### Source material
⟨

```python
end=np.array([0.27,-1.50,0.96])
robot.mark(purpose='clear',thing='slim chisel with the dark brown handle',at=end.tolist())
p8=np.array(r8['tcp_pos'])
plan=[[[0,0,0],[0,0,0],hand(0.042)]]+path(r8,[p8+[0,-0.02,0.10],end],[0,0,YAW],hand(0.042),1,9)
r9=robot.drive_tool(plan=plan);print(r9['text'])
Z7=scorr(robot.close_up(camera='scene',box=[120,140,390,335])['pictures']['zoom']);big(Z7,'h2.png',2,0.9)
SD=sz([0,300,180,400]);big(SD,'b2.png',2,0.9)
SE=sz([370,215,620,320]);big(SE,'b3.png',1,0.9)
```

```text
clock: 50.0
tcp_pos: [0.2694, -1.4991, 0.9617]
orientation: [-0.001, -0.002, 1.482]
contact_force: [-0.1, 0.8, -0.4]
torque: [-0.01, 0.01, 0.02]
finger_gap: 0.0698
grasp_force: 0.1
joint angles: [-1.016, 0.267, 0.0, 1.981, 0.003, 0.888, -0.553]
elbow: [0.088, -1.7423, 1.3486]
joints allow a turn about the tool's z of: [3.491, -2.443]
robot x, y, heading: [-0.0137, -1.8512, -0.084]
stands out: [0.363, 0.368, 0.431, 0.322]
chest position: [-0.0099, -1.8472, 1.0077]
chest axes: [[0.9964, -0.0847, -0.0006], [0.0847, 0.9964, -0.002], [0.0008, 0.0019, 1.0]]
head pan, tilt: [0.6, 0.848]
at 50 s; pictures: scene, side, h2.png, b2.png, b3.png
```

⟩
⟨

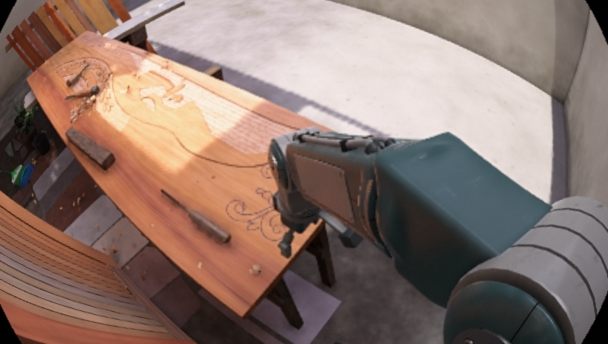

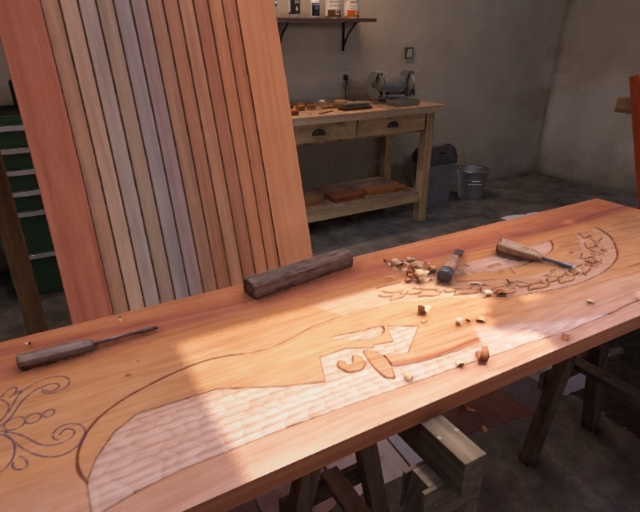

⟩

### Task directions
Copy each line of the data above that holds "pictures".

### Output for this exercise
Z7=scorr(robot.close_up(camera='scene',box=[120,140,390,335])['pictures']['zoom']);big(Z7,'h2.png',2,0.9)
at 50 s; pictures: scene, side, h2.png, b2.png, b3.png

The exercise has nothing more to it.